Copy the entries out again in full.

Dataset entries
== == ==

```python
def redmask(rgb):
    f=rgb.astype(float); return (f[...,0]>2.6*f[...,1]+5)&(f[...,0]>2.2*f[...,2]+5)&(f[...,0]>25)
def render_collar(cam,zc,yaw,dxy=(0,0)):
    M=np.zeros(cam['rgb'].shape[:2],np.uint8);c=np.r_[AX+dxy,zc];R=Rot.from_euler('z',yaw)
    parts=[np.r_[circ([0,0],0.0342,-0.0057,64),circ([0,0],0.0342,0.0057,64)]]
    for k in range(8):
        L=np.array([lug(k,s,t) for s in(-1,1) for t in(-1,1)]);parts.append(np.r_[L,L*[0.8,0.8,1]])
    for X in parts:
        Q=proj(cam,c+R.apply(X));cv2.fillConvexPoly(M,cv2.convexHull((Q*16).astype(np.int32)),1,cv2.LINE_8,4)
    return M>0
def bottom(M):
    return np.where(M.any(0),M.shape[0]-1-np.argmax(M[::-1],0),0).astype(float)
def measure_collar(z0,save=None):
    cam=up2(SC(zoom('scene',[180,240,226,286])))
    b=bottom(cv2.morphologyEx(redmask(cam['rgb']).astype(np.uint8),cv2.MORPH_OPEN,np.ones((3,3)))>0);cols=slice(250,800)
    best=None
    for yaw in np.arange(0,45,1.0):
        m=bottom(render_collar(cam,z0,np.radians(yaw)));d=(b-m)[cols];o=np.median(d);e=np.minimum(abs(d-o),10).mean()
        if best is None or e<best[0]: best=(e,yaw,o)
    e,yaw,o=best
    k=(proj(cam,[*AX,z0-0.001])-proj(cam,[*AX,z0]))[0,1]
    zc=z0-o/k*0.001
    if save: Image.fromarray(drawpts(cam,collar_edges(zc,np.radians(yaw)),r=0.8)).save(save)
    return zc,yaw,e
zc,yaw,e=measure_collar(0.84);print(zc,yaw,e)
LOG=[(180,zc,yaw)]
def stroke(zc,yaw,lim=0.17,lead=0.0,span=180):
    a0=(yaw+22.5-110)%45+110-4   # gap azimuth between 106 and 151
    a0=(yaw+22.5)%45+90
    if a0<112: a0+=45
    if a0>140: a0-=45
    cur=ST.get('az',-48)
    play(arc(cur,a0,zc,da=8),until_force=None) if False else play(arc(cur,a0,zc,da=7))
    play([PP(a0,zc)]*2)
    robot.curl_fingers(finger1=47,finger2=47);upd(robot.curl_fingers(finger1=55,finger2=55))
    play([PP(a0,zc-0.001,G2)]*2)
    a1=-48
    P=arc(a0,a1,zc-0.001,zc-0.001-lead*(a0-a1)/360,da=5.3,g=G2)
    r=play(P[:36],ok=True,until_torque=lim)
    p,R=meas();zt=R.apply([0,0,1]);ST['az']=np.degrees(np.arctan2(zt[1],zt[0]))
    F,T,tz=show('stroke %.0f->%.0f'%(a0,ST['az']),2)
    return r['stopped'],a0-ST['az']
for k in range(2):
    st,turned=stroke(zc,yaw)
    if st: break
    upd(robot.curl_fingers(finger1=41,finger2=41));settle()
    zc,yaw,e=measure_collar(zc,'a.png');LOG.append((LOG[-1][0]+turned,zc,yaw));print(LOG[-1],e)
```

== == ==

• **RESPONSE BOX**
```python
def redmask(rgb):
    f=rgb.astype(float); return (f[...,0]>2.6*f[...,1]+5)&(f[...,0]>2.2*f[...,2]+5)&(f[...,0]>25)
def render_collar(cam,zc,yaw,dxy=(0,0)):
    M=np.zeros(cam['rgb'].shape[:2],np.uint8);c=np.r_[AX+dxy,zc];R=Rot.from_euler('z',yaw)
    parts=[np.r_[circ([0,0],0.0342,-0.0057,64),circ([0,0],0.0342,0.0057,64)]]
    for k in range(8):
        L=np.array([lug(k,s,t) for s in(-1,1) for t in(-1,1)]);parts.append(np.r_[L,L*[0.8,0.8,1]])
    for X in parts:
        Q=proj(cam,c+R.apply(X));cv2.fillConvexPoly(M,cv2.convexHull((Q*16).astype(np.int32)),1,cv2.LINE_8,4)
    return M>0
def bottom(M):
    return np.where(M.any(0),M.shape[0]-1-np.argmax(M[::-1],0),0).astype(float)
def measure_collar(z0,save=None):
    cam=up2(SC(zoom('scene',[180,240,226,286])))
    b=bottom(cv2.morphologyEx(redmask(cam['rgb']).astype(np.uint8),cv2.MORPH_OPEN,np.ones((3,3)))>0);cols=slice(250,800)
    best=None
    for yaw in np.arange(0,45,1.0):
        m=bottom(render_collar(cam,z0,np.radians(yaw)));d=(b-m)[cols];o=np.median(d);e=np.minimum(abs(d-o),10).mean()
        if best is None or e<best[0]: best=(e,yaw,o)
    e,yaw,o=best
    k=(proj(cam,[*AX,z0-0.001])-proj(cam,[*AX,z0]))[0,1]
    zc=z0-o/k*0.001
    if save: Image.fromarray(drawpts(cam,collar_edges(zc,np.radians(yaw)),r=0.8)).save(save)
    return zc,yaw,e
zc,yaw,e=measure_collar(0.84);print(zc,yaw,e)
LOG=[(180,zc,yaw)]
def stroke(zc,yaw,lim=0.17,lead=0.0,span=180):
    a0=(yaw+22.5-110)%45+110-4   # gap azimuth between 106 and 151
    a0=(yaw+22.5)%45+90
    if a0<112: a0+=45
    if a0>140: a0-=45
    cur=ST.get('az',-48)
    play(arc(cur,a0,zc,da=8),until_force=None) if False else play(arc(cur,a0,zc,da=7))
    play([PP(a0,zc)]*2)
    robot.curl_fingers(finger1=47,finger2=47);upd(robot.curl_fingers(finger1=55,finger2=55))
    play([PP(a0,zc-0.001,G2)]*2)
    a1=-48
    P=arc(a0,a1,zc-0.001,zc-0.001-lead*(a0-a1)/360,da=5.3,g=G2)
    r=play(P[:36],ok=True,until_torque=lim)
    p,R=meas();zt=R.apply([0,0,1]);ST['az']=np.degrees(np.arctan2(zt[1],zt[0]))
    F,T,tz=show('stroke %.0f->%.0f'%(a0,ST['az']),2)
    return r['stopped'],a0-ST['az']
for k in range(2):
    st,turned=stroke(zc,yaw)
    if st: break
    upd(robot.curl_fingers(finger1=41,finger2=41));settle()
    zc,yaw,e=measure_collar(zc,'a.png');LOG.append((LOG[-1][0]+turned,zc,yaw));print(LOG[-1],e)
```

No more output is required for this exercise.